Город казался большим кладбищем с мрачными гробницами-домами. Только колокол церкви святой Екатерины часто уныло звонил по покойнике да за кладбищенской оградой вырастали с каждым днем все новые холмики, и много было пролито слез осиротевшими людьми…
А у цвикауского палача с каждым днем поправлялись дела. Говорили, что он даст дочке хорошее приданое, если в Цвикау вспыхнут еще два-три таких бунта.
…Мюнцер бродил между свежими холмиками, в глазах его дрожали слезы. Вон они спят в могилах — все те, которые слишком верили в свои силы. А другие томятся в высоких серых крепостных башнях, и, быть может, через день, через два или неделю их притащат сюда, как падаль, и зароют тайком, под пьяную, непристойную песню могильщика… А колокола для бедных будут завтра звонить, как и сегодня; бом, бом, бом; и птицы станут тихо щебетать, и шелестеть серебристые ивы, как будто этим мертвецам не все равно, будут ли над ними звонить, петь, шептаться или плакать!

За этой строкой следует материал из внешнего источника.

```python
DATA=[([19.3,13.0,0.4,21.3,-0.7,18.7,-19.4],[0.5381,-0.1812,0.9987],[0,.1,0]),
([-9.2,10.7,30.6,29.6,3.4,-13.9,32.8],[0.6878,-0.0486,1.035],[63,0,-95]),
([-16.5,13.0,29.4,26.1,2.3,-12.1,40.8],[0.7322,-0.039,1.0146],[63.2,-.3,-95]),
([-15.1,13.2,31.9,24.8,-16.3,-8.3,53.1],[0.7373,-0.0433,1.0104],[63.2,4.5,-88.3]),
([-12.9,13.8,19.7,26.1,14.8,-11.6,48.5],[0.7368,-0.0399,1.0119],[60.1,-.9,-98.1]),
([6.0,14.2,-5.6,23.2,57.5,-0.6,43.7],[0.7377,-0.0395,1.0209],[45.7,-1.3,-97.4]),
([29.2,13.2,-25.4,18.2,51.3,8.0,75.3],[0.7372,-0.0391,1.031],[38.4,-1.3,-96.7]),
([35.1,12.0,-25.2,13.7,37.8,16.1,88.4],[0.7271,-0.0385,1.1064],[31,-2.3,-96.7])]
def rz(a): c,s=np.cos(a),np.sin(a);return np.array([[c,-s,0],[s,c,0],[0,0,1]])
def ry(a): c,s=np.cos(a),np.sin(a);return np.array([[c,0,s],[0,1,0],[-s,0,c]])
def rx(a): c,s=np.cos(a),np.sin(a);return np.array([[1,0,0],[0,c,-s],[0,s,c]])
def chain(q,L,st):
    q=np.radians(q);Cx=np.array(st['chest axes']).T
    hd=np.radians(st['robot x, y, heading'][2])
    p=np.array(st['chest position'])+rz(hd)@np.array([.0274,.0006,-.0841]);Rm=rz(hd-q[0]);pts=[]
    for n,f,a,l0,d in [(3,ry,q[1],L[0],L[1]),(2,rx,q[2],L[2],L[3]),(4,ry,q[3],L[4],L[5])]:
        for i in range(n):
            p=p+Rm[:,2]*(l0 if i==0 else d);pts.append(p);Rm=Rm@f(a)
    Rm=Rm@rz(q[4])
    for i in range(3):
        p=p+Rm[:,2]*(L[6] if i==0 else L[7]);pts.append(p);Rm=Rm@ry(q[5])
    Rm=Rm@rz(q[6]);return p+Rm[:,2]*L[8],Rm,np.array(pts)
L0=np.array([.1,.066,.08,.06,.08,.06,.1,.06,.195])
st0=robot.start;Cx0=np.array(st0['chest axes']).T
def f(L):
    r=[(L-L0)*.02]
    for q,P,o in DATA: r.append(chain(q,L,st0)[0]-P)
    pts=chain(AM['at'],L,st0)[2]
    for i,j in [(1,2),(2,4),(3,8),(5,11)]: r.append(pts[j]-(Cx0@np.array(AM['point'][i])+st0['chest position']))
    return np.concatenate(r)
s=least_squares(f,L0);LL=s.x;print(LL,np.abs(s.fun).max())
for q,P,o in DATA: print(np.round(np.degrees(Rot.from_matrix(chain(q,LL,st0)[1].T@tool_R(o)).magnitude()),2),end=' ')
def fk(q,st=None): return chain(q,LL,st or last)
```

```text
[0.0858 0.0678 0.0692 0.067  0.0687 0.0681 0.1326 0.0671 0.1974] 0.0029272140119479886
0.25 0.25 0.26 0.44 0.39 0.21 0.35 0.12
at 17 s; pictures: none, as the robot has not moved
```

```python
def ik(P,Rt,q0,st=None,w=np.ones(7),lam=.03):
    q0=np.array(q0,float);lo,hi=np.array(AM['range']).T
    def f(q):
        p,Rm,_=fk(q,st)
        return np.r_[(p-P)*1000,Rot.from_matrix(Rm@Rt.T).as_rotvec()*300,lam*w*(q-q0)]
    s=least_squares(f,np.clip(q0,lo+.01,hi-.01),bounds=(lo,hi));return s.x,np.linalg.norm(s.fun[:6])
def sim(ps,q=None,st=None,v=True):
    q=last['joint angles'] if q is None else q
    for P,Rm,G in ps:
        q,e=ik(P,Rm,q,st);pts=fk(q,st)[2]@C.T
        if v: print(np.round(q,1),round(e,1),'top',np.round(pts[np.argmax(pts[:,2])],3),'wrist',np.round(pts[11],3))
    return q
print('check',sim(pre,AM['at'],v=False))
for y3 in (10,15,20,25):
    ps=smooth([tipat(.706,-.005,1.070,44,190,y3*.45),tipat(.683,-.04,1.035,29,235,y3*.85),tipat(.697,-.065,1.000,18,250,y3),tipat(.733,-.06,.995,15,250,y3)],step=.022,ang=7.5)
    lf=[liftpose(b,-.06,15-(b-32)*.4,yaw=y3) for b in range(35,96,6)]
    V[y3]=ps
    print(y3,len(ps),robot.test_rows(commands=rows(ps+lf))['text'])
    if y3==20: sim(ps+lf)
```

Необходимо бежать в Богемию, решил он, на родину великого страдальца за людей Яна Гуса, погибшего на костре за то, что он осмелился сказать правду лицемерным лжеучителям, обманывавшим открыто народ… В Богемию! Там еще живы заветы последователей Гуса, поклявшихся мстить за кровь любимого учителя и отстаивать права угнетенного народа. Правда, и ученики Гуса спят под могильными холмами, окончив жизнь, как и этот мученик, под ударами палача, но народ, который так дружно поднялся когда-то, не мог не оставить своим потомкам страстной любви к свободе. И он, Мюнцер, разбудит этот дремлющий, порабощенный народ… Разбудит!